When you’re not a SONAR person (or a part of the Playbook Masterclass the place we break this down weekly), you may nonetheless spot rejection patterns via:

  • Load board quantity shifts – sudden spikes in load rely typically observe tender rejections

  • Charge swings by area – if the identical lane instantly pays $300 greater than final week, contract freight seemingly spilled

  • Dealer conduct – when brokers begin calling as an alternative of posting, one thing’s altering

  • Time to cowl masses – when it takes longer to get a truck booked, it often follows rejection stress

The objective is to make these indicators a part of your planning routine—not one thing you discover after you’re already loaded.

Right here’s the way to make this a part of your each day workflow—whether or not you’re operating one truck or managing a small workforce.

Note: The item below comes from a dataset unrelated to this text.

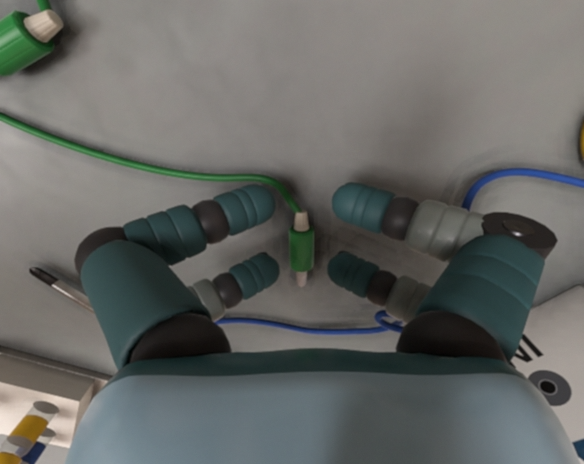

Determine the highest 3–5 origin markets you run out of most frequently (instance: Memphis, Harrisburg, Dallas, Joliet).

Observe whether or not rejections in these markets are rising, falling, or flat. Even a 1–2% enhance is a sign.

If OTRI is rising in that market, don’t undercut your self. Quote robust, stroll if the mathematics doesn’t work.

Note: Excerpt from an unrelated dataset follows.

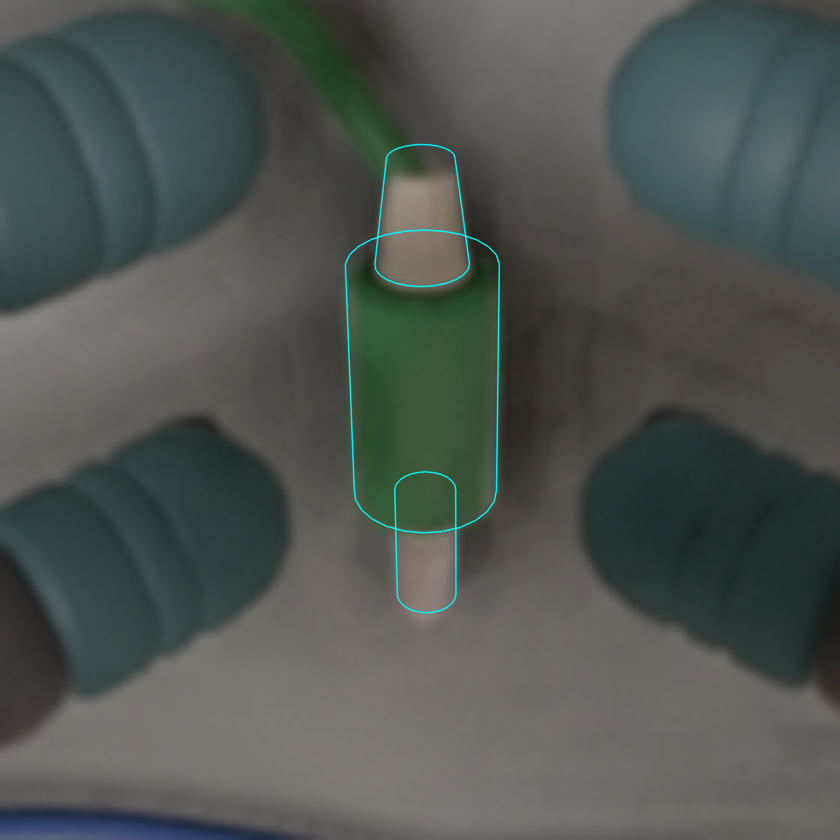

If OTRI is low, construct in buffer lanes or add brief hauls to compensate for weaker pricing.

Transfer your truck earlier than the gang. If rejection charges are climbing in a close-by market, reposition early—don’t wait till everybody else is chasing the identical freight.

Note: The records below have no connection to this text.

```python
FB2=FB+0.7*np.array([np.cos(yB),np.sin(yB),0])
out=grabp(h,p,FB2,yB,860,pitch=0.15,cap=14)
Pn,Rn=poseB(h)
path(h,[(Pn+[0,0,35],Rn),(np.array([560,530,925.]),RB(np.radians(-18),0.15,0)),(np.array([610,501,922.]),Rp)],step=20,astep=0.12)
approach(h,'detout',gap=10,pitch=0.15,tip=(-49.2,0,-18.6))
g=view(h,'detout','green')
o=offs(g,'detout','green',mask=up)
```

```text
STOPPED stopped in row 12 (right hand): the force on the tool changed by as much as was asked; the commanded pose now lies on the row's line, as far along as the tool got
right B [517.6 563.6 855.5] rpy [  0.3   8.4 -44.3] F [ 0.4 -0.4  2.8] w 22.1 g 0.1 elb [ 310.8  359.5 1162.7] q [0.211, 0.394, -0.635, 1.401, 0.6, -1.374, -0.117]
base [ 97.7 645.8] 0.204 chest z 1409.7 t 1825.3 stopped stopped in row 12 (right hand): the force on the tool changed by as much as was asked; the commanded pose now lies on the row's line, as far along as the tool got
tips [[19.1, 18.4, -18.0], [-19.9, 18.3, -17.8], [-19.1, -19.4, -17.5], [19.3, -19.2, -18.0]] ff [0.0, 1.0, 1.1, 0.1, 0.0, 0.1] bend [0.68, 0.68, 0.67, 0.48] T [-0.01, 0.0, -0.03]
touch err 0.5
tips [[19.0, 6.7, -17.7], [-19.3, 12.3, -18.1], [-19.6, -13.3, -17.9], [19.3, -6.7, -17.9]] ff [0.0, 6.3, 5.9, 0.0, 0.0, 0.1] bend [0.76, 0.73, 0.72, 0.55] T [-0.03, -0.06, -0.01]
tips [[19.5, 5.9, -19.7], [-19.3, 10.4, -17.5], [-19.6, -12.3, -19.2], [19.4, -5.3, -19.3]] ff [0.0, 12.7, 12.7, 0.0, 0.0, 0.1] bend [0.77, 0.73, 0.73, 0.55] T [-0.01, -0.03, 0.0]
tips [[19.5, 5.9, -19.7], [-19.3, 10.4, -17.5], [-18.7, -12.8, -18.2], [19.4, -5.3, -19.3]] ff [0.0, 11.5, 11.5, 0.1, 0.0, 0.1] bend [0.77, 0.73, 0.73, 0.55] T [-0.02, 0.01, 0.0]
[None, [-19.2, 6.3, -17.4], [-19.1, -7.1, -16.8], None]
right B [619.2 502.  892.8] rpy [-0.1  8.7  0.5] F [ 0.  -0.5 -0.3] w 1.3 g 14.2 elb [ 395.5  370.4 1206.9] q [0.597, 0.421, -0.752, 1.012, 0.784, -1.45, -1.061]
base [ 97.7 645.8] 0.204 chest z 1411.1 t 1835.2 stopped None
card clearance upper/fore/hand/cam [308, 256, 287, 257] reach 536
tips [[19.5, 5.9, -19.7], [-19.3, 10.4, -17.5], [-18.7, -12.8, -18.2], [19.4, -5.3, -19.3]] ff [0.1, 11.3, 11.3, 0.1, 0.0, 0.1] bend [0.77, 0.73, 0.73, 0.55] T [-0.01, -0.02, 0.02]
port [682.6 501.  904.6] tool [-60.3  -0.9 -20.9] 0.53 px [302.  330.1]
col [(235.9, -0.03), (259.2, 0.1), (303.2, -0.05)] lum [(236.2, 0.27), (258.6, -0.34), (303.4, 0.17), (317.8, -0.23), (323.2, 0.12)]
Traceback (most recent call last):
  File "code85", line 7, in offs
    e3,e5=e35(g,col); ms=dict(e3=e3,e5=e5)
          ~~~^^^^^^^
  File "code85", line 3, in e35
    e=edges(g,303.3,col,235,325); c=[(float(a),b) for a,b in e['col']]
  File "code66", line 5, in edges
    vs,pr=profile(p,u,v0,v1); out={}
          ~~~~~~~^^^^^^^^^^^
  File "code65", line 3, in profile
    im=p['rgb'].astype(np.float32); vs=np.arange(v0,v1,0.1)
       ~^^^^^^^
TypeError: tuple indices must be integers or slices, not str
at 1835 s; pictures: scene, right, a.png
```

Let’s be clear—OTRI isn’t a silver bullet. It gained’t let you know:

  • Whether or not the freight is top quality (some rejections are for junk freight)

  • Whether or not brokers are paying what they need to (some will lowball even in tight markets)

  • Whether or not accessorials, wait occasions, or backhauls make it a worthwhile run

However OTRI does let you know the place the leverage is shifting. And in trucking, leverage = cash.

Tender rejections are the earliest sign you’ll ever get {that a} charge is about to alter. When you wait till the load board displays it, you’re already behind. When you wait till a dealer tells you “issues are heating up,” it’s too late.

However for those who’re watching OTRI—and making choices off that knowledge—you cease reacting and begin operating your truck like a enterprise.

As a result of this market doesn’t reward who’s working the toughest. It rewards who’s studying the sport the most effective.

The publish How Tender Rejections Predict Your Subsequent Charge appeared first on FreightWaves.